Anonymous 0 Comments

Banks can only lend out a certain amount of money based on their reserves (basically money they have on hand). Once they lend their capacity, they can’t lend anymore until after they’ve reduced the amount of money they have lent out. If they sell the loan to another financial institution, they reduce the amount of money lent out and simultaneously get an infusion of cash. Both of these allow them to write more loans.

Now why do they want to write more loans rather than just get the interest on the already outstanding loans? Fees are a big part of the answer – the banks earn fees for writing the loans and they get those fees up front and don’t have to wait for decades of interest payments. Secondarily, getting paid now (by selling the loan) eliminates the risk of non-payment down the line. Of course this risk is priced into the sale of the loan, but again, cash in hand is what the banks really want.

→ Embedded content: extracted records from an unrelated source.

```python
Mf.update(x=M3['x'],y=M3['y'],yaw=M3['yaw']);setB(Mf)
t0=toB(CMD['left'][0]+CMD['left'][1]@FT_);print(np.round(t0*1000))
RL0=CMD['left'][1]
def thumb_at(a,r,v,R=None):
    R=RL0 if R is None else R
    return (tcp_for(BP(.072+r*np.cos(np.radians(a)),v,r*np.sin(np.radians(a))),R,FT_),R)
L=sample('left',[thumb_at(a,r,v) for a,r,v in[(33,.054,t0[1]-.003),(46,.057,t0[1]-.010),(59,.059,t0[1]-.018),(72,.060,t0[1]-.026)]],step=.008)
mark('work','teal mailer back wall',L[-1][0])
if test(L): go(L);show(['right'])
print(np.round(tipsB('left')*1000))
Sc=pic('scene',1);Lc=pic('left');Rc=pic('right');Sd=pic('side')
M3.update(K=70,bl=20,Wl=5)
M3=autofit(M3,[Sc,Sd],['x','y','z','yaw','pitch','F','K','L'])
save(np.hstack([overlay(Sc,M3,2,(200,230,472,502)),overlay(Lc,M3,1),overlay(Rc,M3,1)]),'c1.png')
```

Then there’s the issue of big and small institutions. A smaller institution with a small number of outstanding loans will take a big hit if just a few of those loans go bad. A giant institution with thousands or tens of thousands of mortgages can manage the risk of loans going bad far more easily – “normal” default rates simply don’t pose an existential threat to large institutions in the same way they do to smaller institutions. So a big institution is willing to take more risk on a given loan or portfolio than smaller institutions, and that difference in risk tolerance allows for smaller banks to “give up” a bit of potential profit which is earned by the bigger institutions. And then bigger institutions can spread the cost of loan servicing (workforce, equipment, office space, legal costs, etc.) among far more loans, driving down the per loan servicing cost.